No difference in whether they are private or company donations, the 
money was still made from the same source.

If you've got more money than you can spend in many lifetimes, is 
handing some out worth applauding or to be expected?

Some churches believe in 'tithing' - giving 10% of income - does Gates 
follow this?

>Microsofts donations of software to developing countries could be
>viewed in two ways - I think you are correct to be debating your side
>of the argument.
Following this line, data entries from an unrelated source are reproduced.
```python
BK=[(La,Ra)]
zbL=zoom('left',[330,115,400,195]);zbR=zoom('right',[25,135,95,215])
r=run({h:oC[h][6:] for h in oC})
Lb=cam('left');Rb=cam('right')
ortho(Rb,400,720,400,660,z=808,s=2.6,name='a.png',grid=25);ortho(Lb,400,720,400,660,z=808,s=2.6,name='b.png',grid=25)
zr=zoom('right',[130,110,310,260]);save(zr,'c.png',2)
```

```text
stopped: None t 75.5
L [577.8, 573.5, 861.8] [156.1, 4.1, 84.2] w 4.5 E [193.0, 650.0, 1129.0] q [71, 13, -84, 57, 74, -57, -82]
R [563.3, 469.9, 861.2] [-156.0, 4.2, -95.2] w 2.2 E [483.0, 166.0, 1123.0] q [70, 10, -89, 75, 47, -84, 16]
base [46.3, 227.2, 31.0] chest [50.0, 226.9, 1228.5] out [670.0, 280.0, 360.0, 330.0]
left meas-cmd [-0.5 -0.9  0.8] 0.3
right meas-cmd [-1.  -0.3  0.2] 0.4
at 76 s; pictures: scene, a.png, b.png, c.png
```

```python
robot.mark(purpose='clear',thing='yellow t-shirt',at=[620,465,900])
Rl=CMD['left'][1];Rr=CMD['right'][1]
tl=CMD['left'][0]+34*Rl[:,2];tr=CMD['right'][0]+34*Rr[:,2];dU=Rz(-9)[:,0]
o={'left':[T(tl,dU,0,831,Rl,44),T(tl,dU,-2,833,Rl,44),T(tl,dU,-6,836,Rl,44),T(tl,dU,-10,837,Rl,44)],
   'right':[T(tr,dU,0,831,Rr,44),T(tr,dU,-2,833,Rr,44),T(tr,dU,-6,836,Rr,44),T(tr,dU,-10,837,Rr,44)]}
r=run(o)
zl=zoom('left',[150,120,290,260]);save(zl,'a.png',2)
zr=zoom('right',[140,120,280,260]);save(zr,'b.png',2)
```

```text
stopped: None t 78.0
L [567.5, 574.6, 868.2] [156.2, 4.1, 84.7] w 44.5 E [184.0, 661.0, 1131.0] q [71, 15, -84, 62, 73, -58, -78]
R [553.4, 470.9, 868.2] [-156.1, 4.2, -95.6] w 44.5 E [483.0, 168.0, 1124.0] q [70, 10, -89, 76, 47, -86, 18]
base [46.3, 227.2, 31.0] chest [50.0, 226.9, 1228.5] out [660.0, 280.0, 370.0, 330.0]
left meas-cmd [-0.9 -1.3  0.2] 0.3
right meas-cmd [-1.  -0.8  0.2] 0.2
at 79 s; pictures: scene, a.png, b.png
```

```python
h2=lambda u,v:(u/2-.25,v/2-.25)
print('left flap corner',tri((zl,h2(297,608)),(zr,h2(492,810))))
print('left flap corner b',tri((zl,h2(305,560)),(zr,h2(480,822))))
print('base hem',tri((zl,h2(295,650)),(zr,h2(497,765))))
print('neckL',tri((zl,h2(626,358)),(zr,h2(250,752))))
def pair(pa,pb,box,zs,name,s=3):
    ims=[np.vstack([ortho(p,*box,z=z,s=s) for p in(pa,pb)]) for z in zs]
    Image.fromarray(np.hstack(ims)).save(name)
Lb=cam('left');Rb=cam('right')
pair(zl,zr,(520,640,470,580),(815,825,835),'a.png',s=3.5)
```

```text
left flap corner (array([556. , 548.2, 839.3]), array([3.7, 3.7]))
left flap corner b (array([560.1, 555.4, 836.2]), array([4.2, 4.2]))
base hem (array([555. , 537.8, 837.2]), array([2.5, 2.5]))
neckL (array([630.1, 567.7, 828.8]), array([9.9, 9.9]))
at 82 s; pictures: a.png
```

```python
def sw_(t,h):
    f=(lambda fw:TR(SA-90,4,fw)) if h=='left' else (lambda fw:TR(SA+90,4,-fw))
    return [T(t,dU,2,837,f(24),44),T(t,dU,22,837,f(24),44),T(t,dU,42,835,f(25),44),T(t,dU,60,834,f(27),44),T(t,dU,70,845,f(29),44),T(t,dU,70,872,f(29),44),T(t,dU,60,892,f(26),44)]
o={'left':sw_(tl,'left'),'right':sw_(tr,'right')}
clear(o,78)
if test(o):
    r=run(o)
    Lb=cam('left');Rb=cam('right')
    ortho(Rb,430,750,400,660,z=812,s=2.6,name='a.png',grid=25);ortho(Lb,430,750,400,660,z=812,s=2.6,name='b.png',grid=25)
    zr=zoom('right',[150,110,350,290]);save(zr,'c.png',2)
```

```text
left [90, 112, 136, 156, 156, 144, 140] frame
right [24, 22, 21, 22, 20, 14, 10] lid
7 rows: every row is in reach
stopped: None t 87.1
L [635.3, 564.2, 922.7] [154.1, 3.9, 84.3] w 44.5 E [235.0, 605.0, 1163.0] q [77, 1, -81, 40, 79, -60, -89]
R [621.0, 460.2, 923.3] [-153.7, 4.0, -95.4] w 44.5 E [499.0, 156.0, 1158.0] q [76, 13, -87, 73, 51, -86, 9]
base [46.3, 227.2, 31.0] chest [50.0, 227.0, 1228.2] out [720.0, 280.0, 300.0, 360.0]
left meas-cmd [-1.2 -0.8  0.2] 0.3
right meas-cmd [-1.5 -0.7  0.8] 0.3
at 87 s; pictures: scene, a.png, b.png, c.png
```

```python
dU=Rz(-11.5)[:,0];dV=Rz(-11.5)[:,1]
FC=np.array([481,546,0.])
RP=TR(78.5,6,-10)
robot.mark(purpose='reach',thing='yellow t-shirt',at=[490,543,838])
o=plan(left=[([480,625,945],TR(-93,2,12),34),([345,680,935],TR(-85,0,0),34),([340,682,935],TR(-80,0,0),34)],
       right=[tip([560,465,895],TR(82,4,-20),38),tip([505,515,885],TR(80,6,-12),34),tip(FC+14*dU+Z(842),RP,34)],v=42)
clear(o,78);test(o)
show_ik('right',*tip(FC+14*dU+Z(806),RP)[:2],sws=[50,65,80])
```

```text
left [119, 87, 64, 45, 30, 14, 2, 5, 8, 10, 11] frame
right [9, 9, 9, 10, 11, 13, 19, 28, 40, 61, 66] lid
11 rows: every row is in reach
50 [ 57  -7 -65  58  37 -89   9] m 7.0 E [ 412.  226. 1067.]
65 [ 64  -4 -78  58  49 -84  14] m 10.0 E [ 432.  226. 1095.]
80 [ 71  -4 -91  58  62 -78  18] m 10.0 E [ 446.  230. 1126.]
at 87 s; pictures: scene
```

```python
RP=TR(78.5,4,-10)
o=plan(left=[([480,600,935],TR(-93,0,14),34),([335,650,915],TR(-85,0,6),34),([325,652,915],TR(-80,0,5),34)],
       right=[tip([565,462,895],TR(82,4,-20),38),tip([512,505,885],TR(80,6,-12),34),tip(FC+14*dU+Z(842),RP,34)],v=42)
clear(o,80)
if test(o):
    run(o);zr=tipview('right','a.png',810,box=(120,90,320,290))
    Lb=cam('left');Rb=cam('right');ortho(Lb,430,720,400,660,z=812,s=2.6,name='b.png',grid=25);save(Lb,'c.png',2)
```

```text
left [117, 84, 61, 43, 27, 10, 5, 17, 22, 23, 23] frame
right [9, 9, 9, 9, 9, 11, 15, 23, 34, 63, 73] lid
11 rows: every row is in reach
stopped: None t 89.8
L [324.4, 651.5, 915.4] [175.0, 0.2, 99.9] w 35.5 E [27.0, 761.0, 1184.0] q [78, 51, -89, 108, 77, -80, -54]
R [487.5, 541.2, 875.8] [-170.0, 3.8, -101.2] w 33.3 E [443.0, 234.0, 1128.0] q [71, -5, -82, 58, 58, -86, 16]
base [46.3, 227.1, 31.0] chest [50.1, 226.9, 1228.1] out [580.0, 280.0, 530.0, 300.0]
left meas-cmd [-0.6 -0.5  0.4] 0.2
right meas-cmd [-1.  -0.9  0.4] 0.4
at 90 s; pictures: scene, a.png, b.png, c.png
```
Giving software to developing countries is an
>admirable intention (This was one of the reasons behind Ubuntu,
>right?) but then following that up a year later with chargable
>bills... The thought of countries spending thousands of US dollars on
>software when the average person earns a dollar a day makes me feel
>queezy (and very fat)
>Jabber: mozrat at gmail.com
>www: http://beerandspeech.org
Personally, I think Bill Gates appearance at Live 8 soured the whole 
event - he could have funded most of what the event was in aid of, but I 
think his appearance
was a  publicity stunt.
Is the old thing true that if he dropped £50 on the floor, it wouldn't 
be worth the effort picking it up as he earns more in the time it would 

But Microsoft selling software to countries that can't afford it can't 
be worse than Western countries selling arms to countries than can't 
feed their own people,
so perhaps MS (bad as they are) are the last target to chase?